Substitute $5.16$ for $A$ and $63.2°$ for $\theta$ in equation (2).

$\begin{array}{c}5.16\angle 63.2°=\left(5.16\right)\cos \left(63.2°\right)+j\left(5.16\right)\sin \left(63.2°\right)\\ =2.32652+j4.60574\end{array}$

Substitute $0.319915-j2.85211$ for $2.87\angle 83.6°$ and $2.32652-j4.60574$ for $5.16\angle 63.2°$ in the given complex number.

$F=\frac{50}{0.319915+j2.85211+2.32652+j4.60574}$

$F=\frac{50}{2.64643+j7.45785}$        (4)

Substitute $2.64643$ for $B$ and $7.45785$ for $C$ in equation (1).

$\begin{array}{c}2.64643+j7.45785=\sqrt{{\left(2.64643\right)}^2+{\left(7.45785\right)}^2}\angle {\tan }^{-1}\left(\frac{7.45785}{2.64643}\right)\\ =7.91348\angle 70.4626°\end{array}$

Substitute $7.91348\angle 70.4626°$ for $2.64643+j7.45785$ in equation (4).

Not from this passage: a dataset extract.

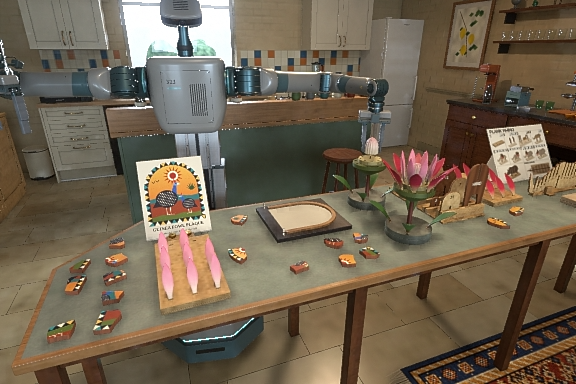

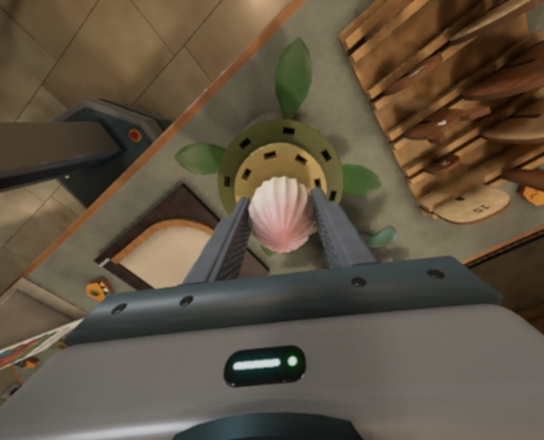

$\begin{array}{c}F=\frac{50}{7.91348\angle 70.4626°}\\ =6.31833\angle -70.4626°\end{array}$

Conclusion:

Therefore, the polar form of the given complex number is $6.31833\angle -70.4626°$.

To determine

The polar form of the given complex number.

Answer to Problem 7P

The polar form of the given complex number is $11.5066\angle 54.5969°$.

Explanation of Solution

Given data:

The given complex number $F$ is $4\angle 18°-6\angle -75°+5\angle 28°$.

Calculation:

Substitute $4$ for $A$ and $18°$ for $\theta$ in equation (2).

$\begin{array}{c}4\angle 18°=\left(4\right)\cos \left(18°\right)+j\left(4\right)\sin \left(18°\right)\\ =3.80423+j1.23605\end{array}$

Substitute $6$ for $A$ and $-75°$ for $\theta$ in equation (2).

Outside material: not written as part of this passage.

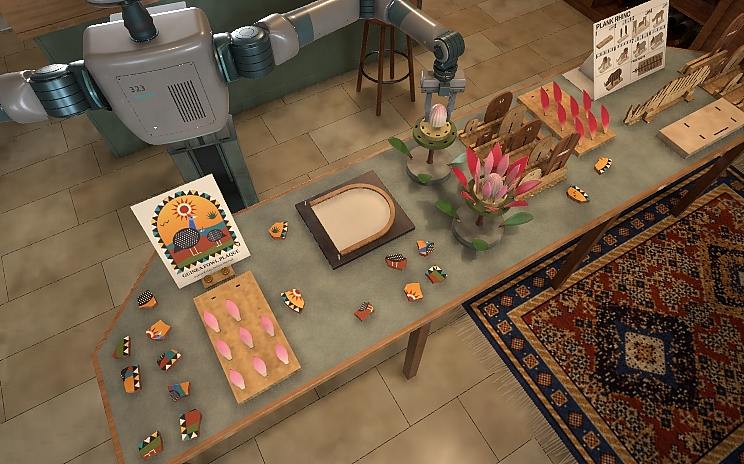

$\begin{array}{c}6\angle -75°=\left(6\right)\cos \left(-75°\right)+j\left(6\right)\sin \left(-75°\right)\\ =1.55291+j5.79555\end{array}$

Substitute $5$ for $A$ and $28°$ for $\theta$ in equation (2).

$\begin{array}{c}5\angle 28°=\left(5\right)\cos \left(28°\right)+j\left(5\right)\sin \left(28°\right)\\ =4.41474+j2.34736\end{array}$

Substitute $3.80423+j1.23605$ for $4\angle 18°$ and $1.55291+j5.79555$ for $6\angle -75°$ and $4.41474+j2.34736$ for $5.16\angle 63.2°$ in the given complex number.

$\begin{array}{c}F=3.80423+j1.23605-1.55291+j5.79555+4.41474+j2.34736\\ =6.66606+j9.37898\end{array}$

Substitute $6.66606$ for $B$ and $9.37898$ for $C$ in equation (1).

$\begin{array}{c}6.66606+j9.37898=\sqrt{{\left(6.66606\right)}^2+{\left(9.37898\right)}^2}\angle {\tan }^{-1}\left(\frac{9.37898}{6.66606}\right)\\ =11.5066\angle 54.5969°\end{array}$

Conclusion:

Therefore, the polar form of the given complex number is $11.5066\angle 54.5969°$.